Fin 2016, suite au refus de la justice européenne d’étendre le champ de validité de l’accord agricole euro-marocain au Sahara occidental, Rabat avait rappelé que « toute entrave à l’application de cet accord [comportait] un véritable risque de reprise des flux migratoires que le Maroc, au gré d’un effort soutenu, a réussi à gérer et à contenir ».
Lundi 7 août, 187 migrants, d’origine subsaharienne pour la plupart, sur un total de 300 qui se sont lancés au début de l’assaut, ont pu sauter les barrières et accéder à la ville de Melilla. Le lendemain, un assaut massif d’un millier de candidats à l’immigration clandestine a été enregistré à Ceuta : 200 d’entre eux ont réussi leur tentative, selon la presse espagnole.
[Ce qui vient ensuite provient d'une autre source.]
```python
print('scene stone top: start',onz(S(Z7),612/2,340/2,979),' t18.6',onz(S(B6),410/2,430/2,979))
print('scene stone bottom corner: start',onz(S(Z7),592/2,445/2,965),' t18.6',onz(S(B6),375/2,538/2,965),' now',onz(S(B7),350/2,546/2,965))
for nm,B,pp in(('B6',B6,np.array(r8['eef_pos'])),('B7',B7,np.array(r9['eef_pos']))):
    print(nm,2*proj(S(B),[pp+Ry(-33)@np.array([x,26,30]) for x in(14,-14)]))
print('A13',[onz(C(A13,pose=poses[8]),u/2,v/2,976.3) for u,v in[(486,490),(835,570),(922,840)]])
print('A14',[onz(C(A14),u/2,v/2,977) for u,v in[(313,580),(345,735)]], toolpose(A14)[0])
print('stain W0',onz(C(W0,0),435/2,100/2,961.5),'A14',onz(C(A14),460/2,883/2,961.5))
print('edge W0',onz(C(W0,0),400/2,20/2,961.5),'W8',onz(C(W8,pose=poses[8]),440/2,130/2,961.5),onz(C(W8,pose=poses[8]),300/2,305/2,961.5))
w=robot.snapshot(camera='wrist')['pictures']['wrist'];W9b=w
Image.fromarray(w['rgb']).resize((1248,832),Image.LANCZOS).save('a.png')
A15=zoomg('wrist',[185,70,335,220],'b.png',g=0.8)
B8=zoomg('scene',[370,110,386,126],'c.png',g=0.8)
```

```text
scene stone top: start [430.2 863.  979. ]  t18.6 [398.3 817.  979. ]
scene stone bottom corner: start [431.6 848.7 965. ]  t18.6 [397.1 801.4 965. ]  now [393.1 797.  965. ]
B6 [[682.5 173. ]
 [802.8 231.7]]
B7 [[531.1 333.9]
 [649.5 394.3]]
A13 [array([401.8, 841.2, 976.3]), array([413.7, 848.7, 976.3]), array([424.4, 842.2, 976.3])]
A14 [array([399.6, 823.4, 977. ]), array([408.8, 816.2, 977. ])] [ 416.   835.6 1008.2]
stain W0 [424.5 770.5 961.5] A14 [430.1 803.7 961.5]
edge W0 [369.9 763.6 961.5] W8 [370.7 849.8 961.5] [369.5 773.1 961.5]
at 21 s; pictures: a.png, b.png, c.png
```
Ces nouvelles vagues d’émigration clandestine, en dépit des accords entre l’Union européenne (UE) et le Maroc en matière de « containement » des flux migratoires, étonnent à Madrid, en particulier au sein des « sécuritaires ». Dans des confidences au site en ligne El Confidential digital, et sous le couvert de l’anonymat, des officiers de la Garde civile estiment que « le Maroc a levé le pied pour envoyer des messages au gouvernement » espagnol. Les mêmes milieux de la Garde civile espagnole rappellent que cette situation aux frontières avec le Maroc ressemble étrangement à celle constatée en février dernier : Madrid avait alors accusé Rabat d’avoir fermé les yeux sur les assauts de Subsahariens en riposte à la position de certains responsables espagnols au sein de l’UE, qui s’étaient rangés du côté du verdict de la Cour de justice européenne du 21 décembre 2016, excluant le Sahara occidental de l’accord agricole conclus en 2012 avec le Maroc.
Selon El Confidential digital, réputé proche des milieux sécuritaires espagnols, ceux-ci affirment « ignorer les raisons de la colère du Maroc » contre l’Espagne et rappellent que l’état des relations entre Madrid et Rabat a toujours été jaugé à l’aune des assauts de migrants contre les enclaves de Ceuta et Melilla.
De la menace à l’acte
La Cour de justice européenne (CJUE) avait estimé, fin 2016, que cet accord n’englobait que les limites géographiques du royaume du Maroc, à l’exclusion du Sahara Occidental. A la suite de ce verdict, Rabat, par le biais de son ministre de l’Agriculture Aziz Akhannouch, une des grosses fortunes du Maroc et proche d’entre les proches du roi Mohamed VI, avait pratiquement sommé l’UE « d’assurer le cadre nécessaire pour l’application dans les meilleures conditions des dispositions » de l’accord en question. « Toute entrave à l’application de cet accord est (…) un véritable risque de reprise des flux migratoires que le Maroc, au gré d’un effort soutenu, a réussi à gérer et à contenir », avait menacé ce ministère, dans un communiqué.
Résultat: reprise des infiltrations de migrants dans les enclaves espagnoles de Ceuta et Melilla : fin février dernier, en l’espace de quatre jours, plus de 850 migrants avaient réussi à entrer à Ceuta. Après que Bruxelles a annoncé, fin février 2017, qu’elle lancera de nouvelles négociations entre ses pays membres sur cet accord de libre-échange avec le Maroc, il y a eu, au mois de mars 2017, une véritable traque contre les migrants subsahariens irréguliers sur le territoire marocain. « Les autorités ont repris le renvoi de personnes non ressortissantes marocaines noires vers la frontière avec l’Algérie », avait alors déploré l’ONG marocaine GADEM (Groupe antiraciste d’accompagnement et de défense des étrangers et des migrants).